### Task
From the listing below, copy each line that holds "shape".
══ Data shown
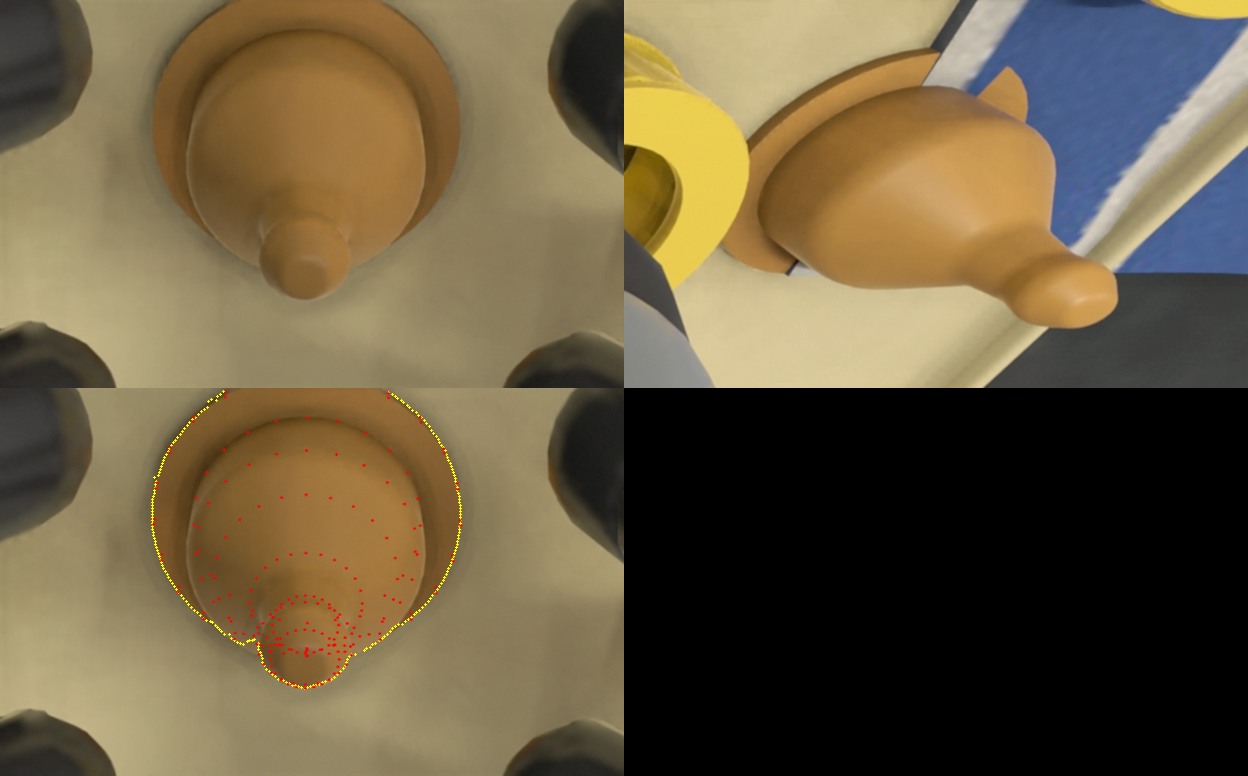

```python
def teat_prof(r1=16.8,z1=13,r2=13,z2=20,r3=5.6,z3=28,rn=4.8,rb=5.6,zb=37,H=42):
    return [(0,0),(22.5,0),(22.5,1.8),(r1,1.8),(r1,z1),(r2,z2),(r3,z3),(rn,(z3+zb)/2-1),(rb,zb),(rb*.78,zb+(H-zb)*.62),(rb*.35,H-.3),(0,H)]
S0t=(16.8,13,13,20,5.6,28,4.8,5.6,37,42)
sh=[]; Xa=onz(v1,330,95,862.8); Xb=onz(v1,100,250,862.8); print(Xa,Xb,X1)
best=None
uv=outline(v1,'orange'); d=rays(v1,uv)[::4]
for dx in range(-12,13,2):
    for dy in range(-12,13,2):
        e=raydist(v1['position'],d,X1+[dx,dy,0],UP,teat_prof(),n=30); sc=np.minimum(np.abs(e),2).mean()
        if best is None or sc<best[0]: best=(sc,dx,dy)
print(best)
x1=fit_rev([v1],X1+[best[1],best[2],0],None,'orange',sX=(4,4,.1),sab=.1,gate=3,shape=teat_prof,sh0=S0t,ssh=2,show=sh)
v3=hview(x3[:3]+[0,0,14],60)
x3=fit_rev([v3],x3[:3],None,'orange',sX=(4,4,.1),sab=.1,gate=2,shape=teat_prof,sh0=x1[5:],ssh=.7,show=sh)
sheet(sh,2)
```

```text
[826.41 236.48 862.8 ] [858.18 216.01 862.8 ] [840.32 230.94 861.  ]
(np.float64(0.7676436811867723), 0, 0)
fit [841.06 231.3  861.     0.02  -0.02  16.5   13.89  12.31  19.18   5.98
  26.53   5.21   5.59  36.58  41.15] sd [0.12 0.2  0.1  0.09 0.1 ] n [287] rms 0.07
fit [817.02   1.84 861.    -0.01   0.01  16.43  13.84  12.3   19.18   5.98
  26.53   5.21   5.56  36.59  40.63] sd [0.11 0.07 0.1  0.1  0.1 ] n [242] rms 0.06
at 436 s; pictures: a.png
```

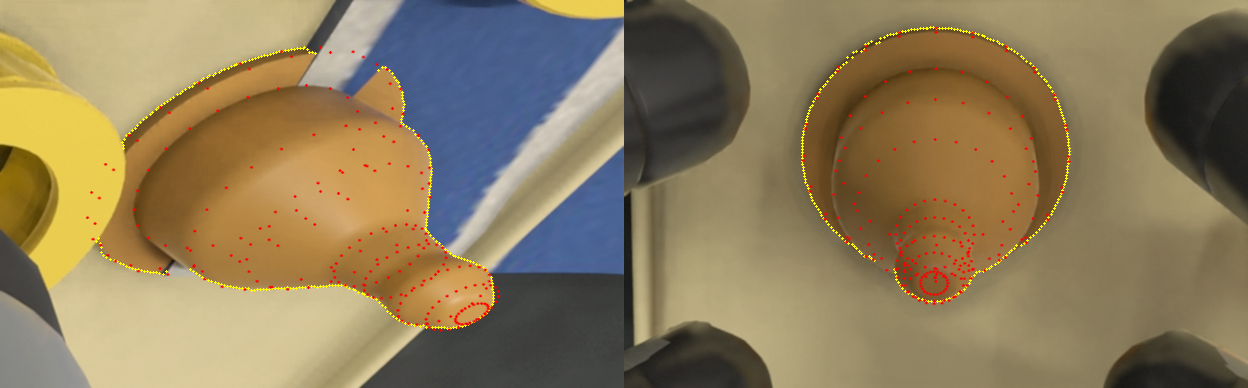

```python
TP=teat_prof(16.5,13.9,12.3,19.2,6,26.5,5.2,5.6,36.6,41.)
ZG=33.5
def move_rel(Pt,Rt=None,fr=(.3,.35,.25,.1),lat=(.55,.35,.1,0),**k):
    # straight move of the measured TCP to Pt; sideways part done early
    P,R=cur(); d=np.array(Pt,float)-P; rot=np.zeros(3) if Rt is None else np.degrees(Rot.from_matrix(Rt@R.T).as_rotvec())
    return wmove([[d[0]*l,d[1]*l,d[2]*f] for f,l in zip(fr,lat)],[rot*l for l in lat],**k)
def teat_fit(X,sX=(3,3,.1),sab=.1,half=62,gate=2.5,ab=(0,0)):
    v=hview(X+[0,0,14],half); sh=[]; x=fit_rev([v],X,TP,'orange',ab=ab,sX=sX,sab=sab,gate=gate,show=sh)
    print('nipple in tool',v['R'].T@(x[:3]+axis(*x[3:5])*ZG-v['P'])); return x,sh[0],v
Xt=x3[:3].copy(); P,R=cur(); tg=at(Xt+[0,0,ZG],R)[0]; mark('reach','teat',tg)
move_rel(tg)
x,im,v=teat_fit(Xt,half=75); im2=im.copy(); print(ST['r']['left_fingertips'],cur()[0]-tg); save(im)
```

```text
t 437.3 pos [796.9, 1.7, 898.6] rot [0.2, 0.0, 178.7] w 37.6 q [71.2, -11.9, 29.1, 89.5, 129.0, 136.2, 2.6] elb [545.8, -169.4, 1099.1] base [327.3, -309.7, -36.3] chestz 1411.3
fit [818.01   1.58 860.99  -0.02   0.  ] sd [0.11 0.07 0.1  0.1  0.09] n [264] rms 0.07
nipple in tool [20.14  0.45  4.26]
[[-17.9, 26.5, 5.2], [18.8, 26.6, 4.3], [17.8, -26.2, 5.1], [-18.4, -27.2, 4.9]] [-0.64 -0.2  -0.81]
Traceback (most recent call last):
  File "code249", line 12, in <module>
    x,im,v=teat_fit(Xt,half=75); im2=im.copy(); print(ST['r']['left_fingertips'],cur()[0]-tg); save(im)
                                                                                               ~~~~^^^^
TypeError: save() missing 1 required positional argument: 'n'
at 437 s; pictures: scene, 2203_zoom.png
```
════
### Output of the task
x1=fit_rev([v1],X1+[best[1],best[2],0],None,'orange',sX=(4,4,.1),sab=.1,gate=3,shape=teat_prof,sh0=S0t,ssh=2,show=sh)
x3=fit_rev([v3],x3[:3],None,'orange',sX=(4,4,.1),sab=.1,gate=2,shape=teat_prof,sh0=x1[5:],ssh=.7,show=sh)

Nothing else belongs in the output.